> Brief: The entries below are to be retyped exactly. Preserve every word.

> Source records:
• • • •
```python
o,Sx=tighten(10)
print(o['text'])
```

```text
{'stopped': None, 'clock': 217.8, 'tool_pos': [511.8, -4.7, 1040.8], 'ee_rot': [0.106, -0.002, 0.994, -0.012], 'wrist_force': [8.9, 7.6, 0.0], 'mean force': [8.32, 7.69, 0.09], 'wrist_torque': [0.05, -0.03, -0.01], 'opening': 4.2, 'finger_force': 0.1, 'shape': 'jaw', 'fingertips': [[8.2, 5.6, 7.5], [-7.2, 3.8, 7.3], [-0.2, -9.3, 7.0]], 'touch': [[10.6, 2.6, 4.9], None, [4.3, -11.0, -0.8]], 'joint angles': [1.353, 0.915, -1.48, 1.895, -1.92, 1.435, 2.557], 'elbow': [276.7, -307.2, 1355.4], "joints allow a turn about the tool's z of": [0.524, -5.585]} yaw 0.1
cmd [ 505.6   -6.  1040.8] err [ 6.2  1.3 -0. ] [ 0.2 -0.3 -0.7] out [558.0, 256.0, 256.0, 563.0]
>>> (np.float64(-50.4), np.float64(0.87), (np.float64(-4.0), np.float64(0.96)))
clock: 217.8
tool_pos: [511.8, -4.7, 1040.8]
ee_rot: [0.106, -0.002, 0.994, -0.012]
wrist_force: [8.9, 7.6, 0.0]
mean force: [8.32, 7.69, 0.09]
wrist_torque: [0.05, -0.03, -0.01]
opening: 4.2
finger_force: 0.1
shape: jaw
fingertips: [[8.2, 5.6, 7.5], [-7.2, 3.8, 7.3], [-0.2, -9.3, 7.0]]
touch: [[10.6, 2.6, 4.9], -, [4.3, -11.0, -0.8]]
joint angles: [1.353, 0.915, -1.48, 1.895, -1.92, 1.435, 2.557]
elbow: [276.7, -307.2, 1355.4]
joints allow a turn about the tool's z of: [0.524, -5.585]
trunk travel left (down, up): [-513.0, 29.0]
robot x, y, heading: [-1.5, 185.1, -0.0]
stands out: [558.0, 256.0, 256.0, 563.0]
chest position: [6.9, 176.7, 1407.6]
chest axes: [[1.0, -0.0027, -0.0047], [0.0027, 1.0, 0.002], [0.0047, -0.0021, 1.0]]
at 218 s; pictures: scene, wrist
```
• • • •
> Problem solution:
```python
o,Sx=tighten(10)
print(o['text'])
```

```text
{'stopped': None, 'clock': 217.8, 'tool_pos': [511.8, -4.7, 1040.8], 'ee_rot': [0.106, -0.002, 0.994, -0.012], 'wrist_force': [8.9, 7.6, 0.0], 'mean force': [8.32, 7.69, 0.09], 'wrist_torque': [0.05, -0.03, -0.01], 'opening': 4.2, 'finger_force': 0.1, 'shape': 'jaw', 'fingertips': [[8.2, 5.6, 7.5], [-7.2, 3.8, 7.3], [-0.2, -9.3, 7.0]], 'touch': [[10.6, 2.6, 4.9], None, [4.3, -11.0, -0.8]], 'joint angles': [1.353, 0.915, -1.48, 1.895, -1.92, 1.435, 2.557], 'elbow': [276.7, -307.2, 1355.4], "joints allow a turn about the tool's z of": [0.524, -5.585]} yaw 0.1
cmd [ 505.6   -6.  1040.8] err [ 6.2  1.3 -0. ] [ 0.2 -0.3 -0.7] out [558.0, 256.0, 256.0, 563.0]
>>> (np.float64(-50.4), np.float64(0.87), (np.float64(-4.0), np.float64(0.96)))
clock: 217.8
tool_pos: [511.8, -4.7, 1040.8]
ee_rot: [0.106, -0.002, 0.994, -0.012]
wrist_force: [8.9, 7.6, 0.0]
mean force: [8.32, 7.69, 0.09]
wrist_torque: [0.05, -0.03, -0.01]
opening: 4.2
finger_force: 0.1
shape: jaw
fingertips: [[8.2, 5.6, 7.5], [-7.2, 3.8, 7.3], [-0.2, -9.3, 7.0]]
touch: [[10.6, 2.6, 4.9], -, [4.3, -11.0, -0.8]]
joint angles: [1.353, 0.915, -1.48, 1.895, -1.92, 1.435, 2.557]
elbow: [276.7, -307.2, 1355.4]
joints allow a turn about the tool's z of: [0.524, -5.585]
trunk travel left (down, up): [-513.0, 29.0]
robot x, y, heading: [-1.5, 185.1, -0.0]
stands out: [558.0, 256.0, 256.0, 563.0]
chest position: [6.9, 176.7, 1407.6]
chest axes: [[1.0, -0.0027, -0.0047], [0.0027, 1.0, 0.002], [0.0047, -0.0021, 1.0]]
at 218 s; pictures: scene, wrist
```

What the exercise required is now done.